Kaptan Kusto Cebeli Tarık Bogazında Atlas Okyanusu ile Akdeniz in
sularının birbirine karışmadıgını keşfetti.Karışmama sebebi Akdeniz ile
Atlas Okyanusu nun sularının tuzluluk oranlarının farklı olmasıydı.Kusto
bunu 20.yüzyılda keşfetti.Kuran bunu 1400 yıl önce nasıl bilmiştir?
Öncelikle Kuran iki farklı deniz birbirine karışmaz derken;DENİZLERDEN BİRİNİN SUYU TATLIDIR,İÇMESİ GÜZELDİR,DİĞER DENİZİN SUYU ACIDIR VE İÇİLEMEZ(FATIR 12”) demektedir.
Ama Kusto nun buldugu yerde,yani Cebeli Tarık bogazında her iki deniz
de tuzlu ve içilmezdir.Hem Atlas Okyanusu nun suyu,hem de Akdeniz in
suyu tuzlu ve içilemezdir.Birinin tuz oranı daha az,ama ikisi de tuzlu.
İkincisi,Hindistan da Allahabat nehri ve ganj nehrinde sularının denize
döküldüğü nokta da tatlı nehir suyu ile tuzlu deniz suyu birbirine
karışmıyor ve Hintliler bunu binlerce yıldır biliyorlar.Dünya nın pek
çok yerinde bu böyledir ve Amazon nehrinin yerlileri bile bunu
biliyorlar.Kusto da zaten bunu onlardan duymuştu ve bu bilinen olay
Cebeli Tarıkta da varmı diye gidip orada da kontrol etti.Kusto bunu ilk
ben buldum demiyor zaten.Binlerce yıldır her yerde bilinen bir
olayın,Okyanus ve Denizlerin buluşma noktalarında da olup olmadıgını
merak ettim diyor.İşte hepsi bu.
Muhammed in zamanında
ki Araplar da bunu biliyorlardı zaten.Şu şekilde biliyorlardı=tatlı olan
denizin suyunu içiyorlar ve zevk alıyorlar.tuzlu olanını ise suyunu acı
buluyorlar ve içemiyorlar.Suların karışmadıgını böyle anlıyorlar.
Zaten ayetler de birini içtebildiğiniz,diğerini içemediğiniz şu iki deniz varya diye başlıyorlar.

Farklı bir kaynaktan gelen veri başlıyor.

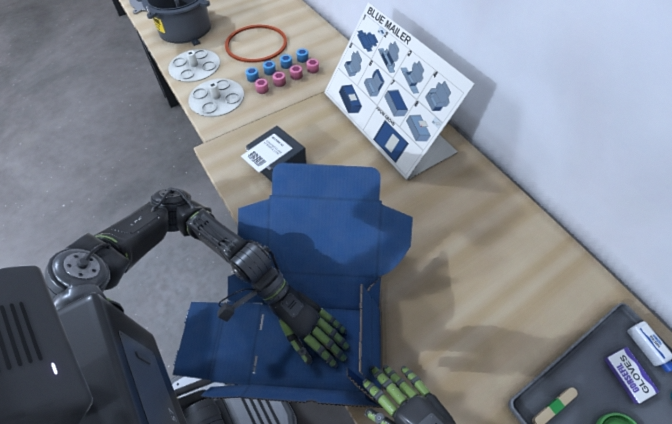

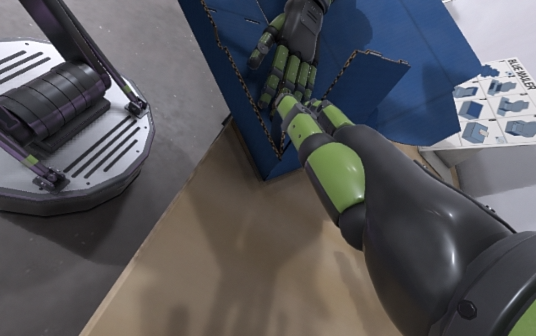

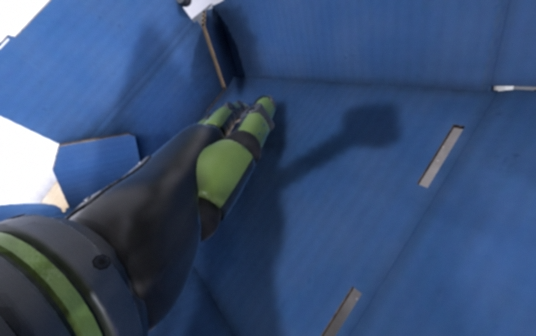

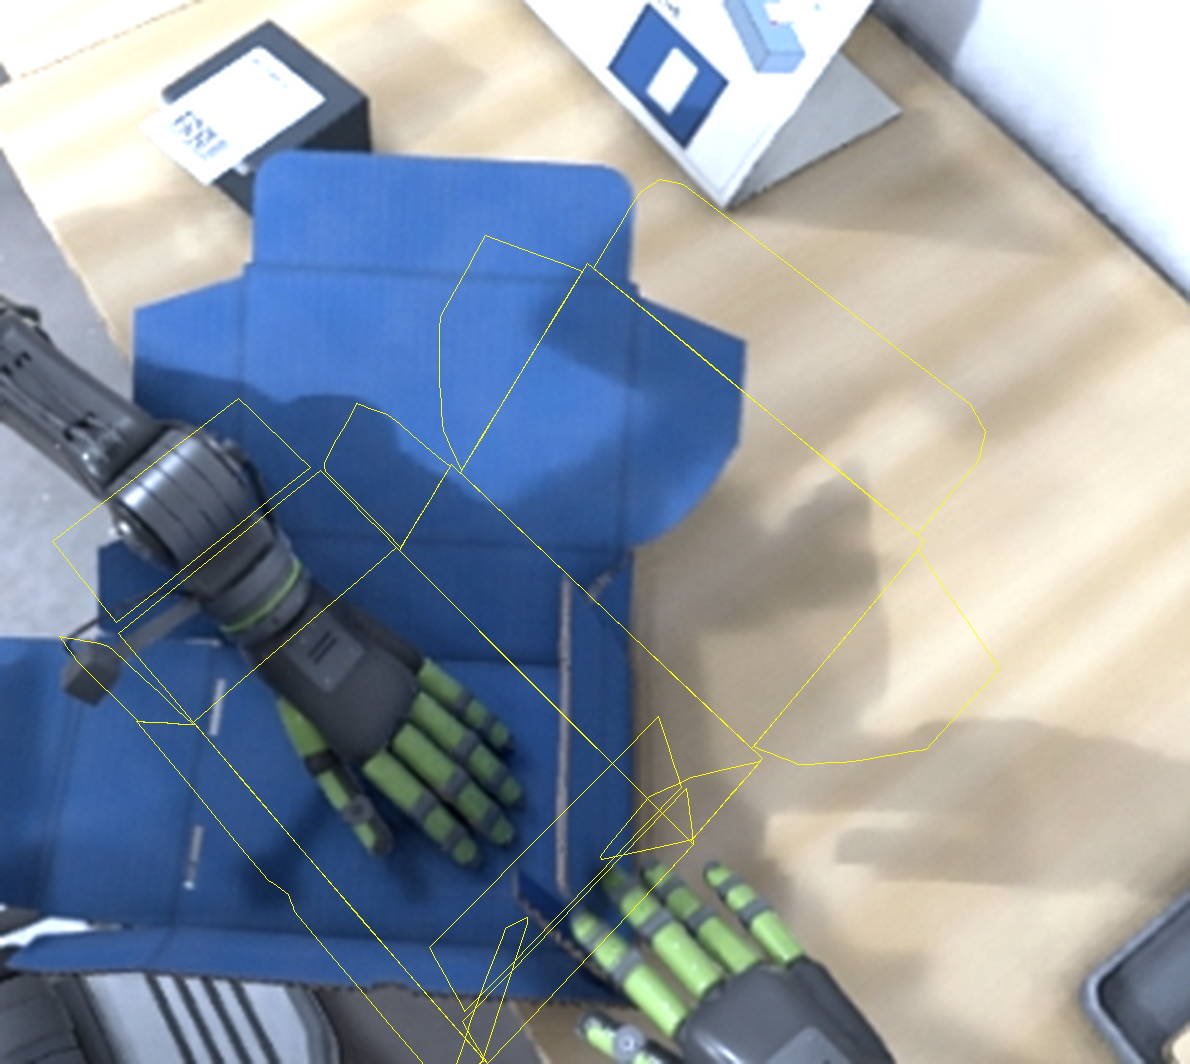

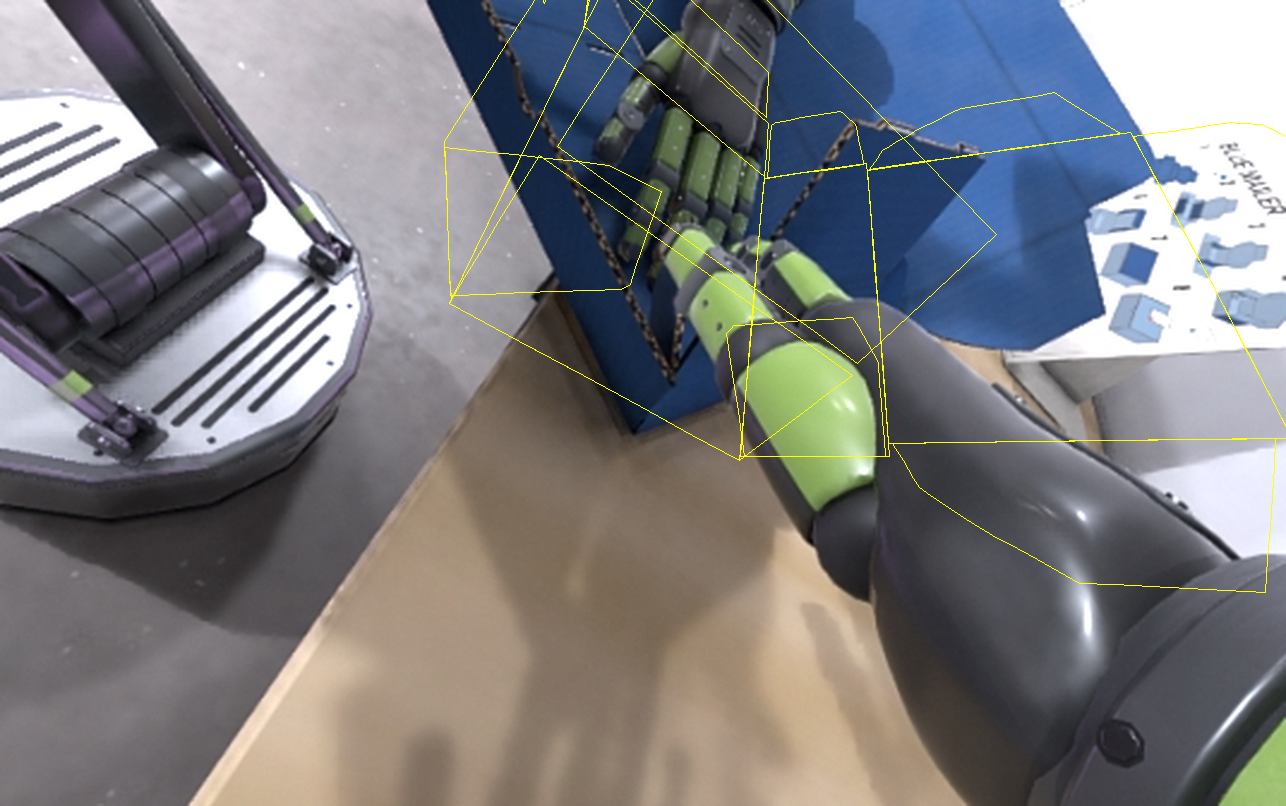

”Ve iki denizi birbiri üstüne saldı.Biri TATLIDIR diğeri TUZLUDUR.Arada engel var karışmazlar=FURKAN 53”
”Tatlı
olandan içersiniz ama tuzlu olandan içemezsiniz.Böylece bu iki deniz
bir değildir.Üzerlerinde gemiler yüzdürürsünüz ve balık tutarsınız=FATIR
12”
Ama hem o devirdeki Araplar,hem de
Muhammet arada bir perde,görünmez bir perde oldugu için karışmadıgını
söylüyorlar.Oysa böyle bir perde yoktur.Olsaydı denizaltılar
geçemezdi.Balıkların geçmemesini Araplar perdeye baglamışlardır.
NOT:Bütün bu hayali bilimsellik uydurmalarına sebep olan şey;batı
bilimi karşısında aşağılık kompleksine kapılmış olmalarıdır.Batı bilimi
karşısında geri kalmışlık ve eziklik hissetmeselerdi,bu gibi çakma
bilimsel mucizeler uydurma gereği duymayacaklardı.